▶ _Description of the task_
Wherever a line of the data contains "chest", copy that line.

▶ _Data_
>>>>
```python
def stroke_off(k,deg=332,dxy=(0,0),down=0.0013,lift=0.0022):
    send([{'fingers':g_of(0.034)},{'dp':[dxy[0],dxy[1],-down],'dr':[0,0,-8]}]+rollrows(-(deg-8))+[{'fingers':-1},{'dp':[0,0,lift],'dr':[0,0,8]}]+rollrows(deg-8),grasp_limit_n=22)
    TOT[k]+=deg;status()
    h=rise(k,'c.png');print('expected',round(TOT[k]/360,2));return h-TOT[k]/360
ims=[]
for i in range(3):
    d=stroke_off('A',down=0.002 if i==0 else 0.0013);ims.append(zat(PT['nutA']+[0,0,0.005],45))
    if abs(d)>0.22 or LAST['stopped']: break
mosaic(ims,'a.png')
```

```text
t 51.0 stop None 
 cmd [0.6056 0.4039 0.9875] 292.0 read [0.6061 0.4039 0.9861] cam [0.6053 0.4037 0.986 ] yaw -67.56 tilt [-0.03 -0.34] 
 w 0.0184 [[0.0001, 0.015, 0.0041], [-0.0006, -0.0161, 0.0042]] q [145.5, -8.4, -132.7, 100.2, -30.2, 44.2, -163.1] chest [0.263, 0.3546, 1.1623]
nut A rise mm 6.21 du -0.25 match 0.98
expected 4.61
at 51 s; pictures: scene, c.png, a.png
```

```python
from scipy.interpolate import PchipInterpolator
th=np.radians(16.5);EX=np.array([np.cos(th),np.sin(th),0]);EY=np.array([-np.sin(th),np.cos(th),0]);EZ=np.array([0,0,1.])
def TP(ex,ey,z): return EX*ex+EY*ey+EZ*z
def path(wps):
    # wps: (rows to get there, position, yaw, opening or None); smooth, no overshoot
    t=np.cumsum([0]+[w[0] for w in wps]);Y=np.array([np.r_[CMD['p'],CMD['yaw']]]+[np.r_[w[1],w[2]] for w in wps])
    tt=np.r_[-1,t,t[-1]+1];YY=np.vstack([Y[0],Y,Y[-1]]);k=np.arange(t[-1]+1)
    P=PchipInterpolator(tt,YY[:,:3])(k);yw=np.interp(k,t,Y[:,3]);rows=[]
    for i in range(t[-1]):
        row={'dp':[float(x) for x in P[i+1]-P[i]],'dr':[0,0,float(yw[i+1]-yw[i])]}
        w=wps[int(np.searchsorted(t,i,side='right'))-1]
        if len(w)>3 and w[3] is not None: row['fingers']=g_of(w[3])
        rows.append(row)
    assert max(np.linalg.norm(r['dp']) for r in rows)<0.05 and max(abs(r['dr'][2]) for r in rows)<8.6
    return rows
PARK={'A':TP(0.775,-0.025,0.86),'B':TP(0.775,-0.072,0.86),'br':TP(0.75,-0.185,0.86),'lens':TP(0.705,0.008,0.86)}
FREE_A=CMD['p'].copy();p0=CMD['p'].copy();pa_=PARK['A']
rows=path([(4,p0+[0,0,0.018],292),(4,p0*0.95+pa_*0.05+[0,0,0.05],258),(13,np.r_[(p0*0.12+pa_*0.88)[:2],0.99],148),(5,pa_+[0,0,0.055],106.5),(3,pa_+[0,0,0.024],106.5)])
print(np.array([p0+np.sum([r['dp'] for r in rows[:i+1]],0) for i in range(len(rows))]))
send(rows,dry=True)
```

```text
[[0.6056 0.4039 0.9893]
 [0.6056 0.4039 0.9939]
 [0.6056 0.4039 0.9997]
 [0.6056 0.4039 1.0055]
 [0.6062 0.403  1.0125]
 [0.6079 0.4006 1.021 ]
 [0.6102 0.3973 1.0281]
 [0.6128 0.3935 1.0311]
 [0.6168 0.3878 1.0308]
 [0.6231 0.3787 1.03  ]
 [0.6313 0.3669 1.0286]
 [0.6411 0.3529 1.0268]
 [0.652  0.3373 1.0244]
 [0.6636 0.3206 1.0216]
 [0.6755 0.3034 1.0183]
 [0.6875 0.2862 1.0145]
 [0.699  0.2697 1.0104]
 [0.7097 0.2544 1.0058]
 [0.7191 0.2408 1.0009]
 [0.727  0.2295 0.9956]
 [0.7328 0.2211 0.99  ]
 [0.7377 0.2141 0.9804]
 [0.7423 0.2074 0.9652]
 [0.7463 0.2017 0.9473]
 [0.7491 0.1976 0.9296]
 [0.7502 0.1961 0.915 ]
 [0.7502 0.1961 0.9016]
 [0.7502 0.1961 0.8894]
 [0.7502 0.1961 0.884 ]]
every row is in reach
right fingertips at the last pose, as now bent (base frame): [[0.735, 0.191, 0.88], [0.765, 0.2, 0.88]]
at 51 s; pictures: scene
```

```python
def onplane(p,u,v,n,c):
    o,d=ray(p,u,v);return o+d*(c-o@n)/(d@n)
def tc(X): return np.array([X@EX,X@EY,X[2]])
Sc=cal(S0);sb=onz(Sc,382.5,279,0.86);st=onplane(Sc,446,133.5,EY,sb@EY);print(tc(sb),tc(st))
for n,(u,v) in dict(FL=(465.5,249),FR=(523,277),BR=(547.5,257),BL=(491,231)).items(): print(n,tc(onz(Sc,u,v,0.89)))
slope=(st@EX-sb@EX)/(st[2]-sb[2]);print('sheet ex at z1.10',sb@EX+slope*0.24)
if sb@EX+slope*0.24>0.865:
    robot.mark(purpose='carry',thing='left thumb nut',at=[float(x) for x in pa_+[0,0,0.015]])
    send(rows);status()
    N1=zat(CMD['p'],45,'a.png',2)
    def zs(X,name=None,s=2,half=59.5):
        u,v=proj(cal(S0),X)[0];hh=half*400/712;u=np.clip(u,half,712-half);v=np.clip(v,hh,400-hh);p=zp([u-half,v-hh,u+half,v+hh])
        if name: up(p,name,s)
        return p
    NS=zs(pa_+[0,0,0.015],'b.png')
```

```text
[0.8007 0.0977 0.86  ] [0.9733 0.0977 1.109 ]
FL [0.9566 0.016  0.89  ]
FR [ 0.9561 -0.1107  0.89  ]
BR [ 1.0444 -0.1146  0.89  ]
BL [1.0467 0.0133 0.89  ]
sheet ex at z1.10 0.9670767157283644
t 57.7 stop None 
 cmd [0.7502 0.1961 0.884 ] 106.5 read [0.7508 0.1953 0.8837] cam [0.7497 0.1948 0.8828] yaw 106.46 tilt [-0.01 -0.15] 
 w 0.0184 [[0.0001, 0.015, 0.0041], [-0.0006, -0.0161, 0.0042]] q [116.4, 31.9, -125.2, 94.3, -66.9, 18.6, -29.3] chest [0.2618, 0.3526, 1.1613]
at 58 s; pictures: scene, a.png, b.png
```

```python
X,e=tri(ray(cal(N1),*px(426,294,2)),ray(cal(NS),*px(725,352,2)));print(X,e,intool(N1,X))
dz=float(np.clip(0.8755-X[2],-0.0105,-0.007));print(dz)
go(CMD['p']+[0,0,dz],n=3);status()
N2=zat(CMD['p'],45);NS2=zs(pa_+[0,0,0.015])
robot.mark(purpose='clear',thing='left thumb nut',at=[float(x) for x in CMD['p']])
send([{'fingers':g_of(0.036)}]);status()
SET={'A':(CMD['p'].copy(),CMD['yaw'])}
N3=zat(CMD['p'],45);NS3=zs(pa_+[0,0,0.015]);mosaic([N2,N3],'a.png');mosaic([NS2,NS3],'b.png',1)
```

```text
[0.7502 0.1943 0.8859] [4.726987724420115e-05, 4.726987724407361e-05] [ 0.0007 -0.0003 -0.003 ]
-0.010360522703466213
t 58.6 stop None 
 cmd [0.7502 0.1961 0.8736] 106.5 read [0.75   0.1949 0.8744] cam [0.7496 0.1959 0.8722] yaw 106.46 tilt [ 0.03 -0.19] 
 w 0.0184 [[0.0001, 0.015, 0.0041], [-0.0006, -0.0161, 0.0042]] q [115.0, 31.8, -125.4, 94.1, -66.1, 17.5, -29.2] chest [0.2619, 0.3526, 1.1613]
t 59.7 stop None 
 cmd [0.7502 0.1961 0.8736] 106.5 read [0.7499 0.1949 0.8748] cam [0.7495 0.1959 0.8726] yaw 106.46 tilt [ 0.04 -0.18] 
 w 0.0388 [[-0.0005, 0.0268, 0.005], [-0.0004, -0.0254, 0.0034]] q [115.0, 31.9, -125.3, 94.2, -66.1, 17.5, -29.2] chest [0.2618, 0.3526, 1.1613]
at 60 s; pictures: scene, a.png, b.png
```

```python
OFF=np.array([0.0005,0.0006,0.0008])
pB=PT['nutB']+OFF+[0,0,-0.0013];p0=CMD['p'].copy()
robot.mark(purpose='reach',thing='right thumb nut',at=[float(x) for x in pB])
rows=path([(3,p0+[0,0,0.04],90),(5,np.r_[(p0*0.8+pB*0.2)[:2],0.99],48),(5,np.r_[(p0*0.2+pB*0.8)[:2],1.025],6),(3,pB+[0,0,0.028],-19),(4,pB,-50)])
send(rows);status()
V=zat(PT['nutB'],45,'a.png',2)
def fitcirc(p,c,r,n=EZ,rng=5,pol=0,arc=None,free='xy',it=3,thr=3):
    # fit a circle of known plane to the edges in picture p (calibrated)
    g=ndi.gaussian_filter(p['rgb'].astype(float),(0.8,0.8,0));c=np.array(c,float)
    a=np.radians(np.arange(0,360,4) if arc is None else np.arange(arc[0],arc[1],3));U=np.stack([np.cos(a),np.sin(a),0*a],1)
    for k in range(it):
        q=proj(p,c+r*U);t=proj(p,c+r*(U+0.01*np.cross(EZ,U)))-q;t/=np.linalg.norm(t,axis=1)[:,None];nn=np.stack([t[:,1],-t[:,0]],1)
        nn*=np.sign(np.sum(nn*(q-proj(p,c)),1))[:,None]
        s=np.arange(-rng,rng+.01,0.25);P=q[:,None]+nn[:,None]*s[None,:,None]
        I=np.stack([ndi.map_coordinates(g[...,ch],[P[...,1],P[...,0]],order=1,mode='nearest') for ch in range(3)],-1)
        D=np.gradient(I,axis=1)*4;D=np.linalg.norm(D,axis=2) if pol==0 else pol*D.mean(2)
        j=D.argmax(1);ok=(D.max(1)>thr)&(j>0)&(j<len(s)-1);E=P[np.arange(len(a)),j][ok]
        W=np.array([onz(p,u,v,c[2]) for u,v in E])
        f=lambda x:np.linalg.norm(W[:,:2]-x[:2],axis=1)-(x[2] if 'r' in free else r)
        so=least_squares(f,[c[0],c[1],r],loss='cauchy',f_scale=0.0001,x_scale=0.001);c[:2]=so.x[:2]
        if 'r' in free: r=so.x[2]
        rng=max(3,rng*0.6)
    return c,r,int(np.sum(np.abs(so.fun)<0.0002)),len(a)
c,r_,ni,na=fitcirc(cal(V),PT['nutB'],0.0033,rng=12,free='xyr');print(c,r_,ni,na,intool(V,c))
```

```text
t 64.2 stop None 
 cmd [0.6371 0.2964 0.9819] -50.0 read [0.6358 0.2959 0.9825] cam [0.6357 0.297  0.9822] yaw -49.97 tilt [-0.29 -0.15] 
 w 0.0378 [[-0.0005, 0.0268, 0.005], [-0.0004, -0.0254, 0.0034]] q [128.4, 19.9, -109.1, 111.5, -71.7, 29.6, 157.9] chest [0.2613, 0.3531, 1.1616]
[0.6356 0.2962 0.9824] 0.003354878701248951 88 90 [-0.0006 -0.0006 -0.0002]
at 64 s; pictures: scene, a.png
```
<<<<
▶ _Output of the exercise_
 w 0.0184 [[0.0001, 0.015, 0.0041], [-0.0006, -0.0161, 0.0042]] q [145.5, -8.4, -132.7, 100.2, -30.2, 44.2, -163.1] chest [0.263, 0.3546, 1.1623]
 w 0.0184 [[0.0001, 0.015, 0.0041], [-0.0006, -0.0161, 0.0042]] q [116.4, 31.9, -125.2, 94.3, -66.9, 18.6, -29.3] chest [0.2618, 0.3526, 1.1613]
 w 0.0184 [[0.0001, 0.015, 0.0041], [-0.0006, -0.0161, 0.0042]] q [115.0, 31.8, -125.4, 94.1, -66.1, 17.5, -29.2] chest [0.2619, 0.3526, 1.1613]
 w 0.0388 [[-0.0005, 0.0268, 0.005], [-0.0004, -0.0254, 0.0034]] q [115.0, 31.9, -125.3, 94.2, -66.1, 17.5, -29.2] chest [0.2618, 0.3526, 1.1613]
 w 0.0378 [[-0.0005, 0.0268, 0.005], [-0.0004, -0.0254, 0.0034]] q [128.4, 19.9, -109.1, 111.5, -71.7, 29.6, 157.9] chest [0.2613, 0.3531, 1.1616]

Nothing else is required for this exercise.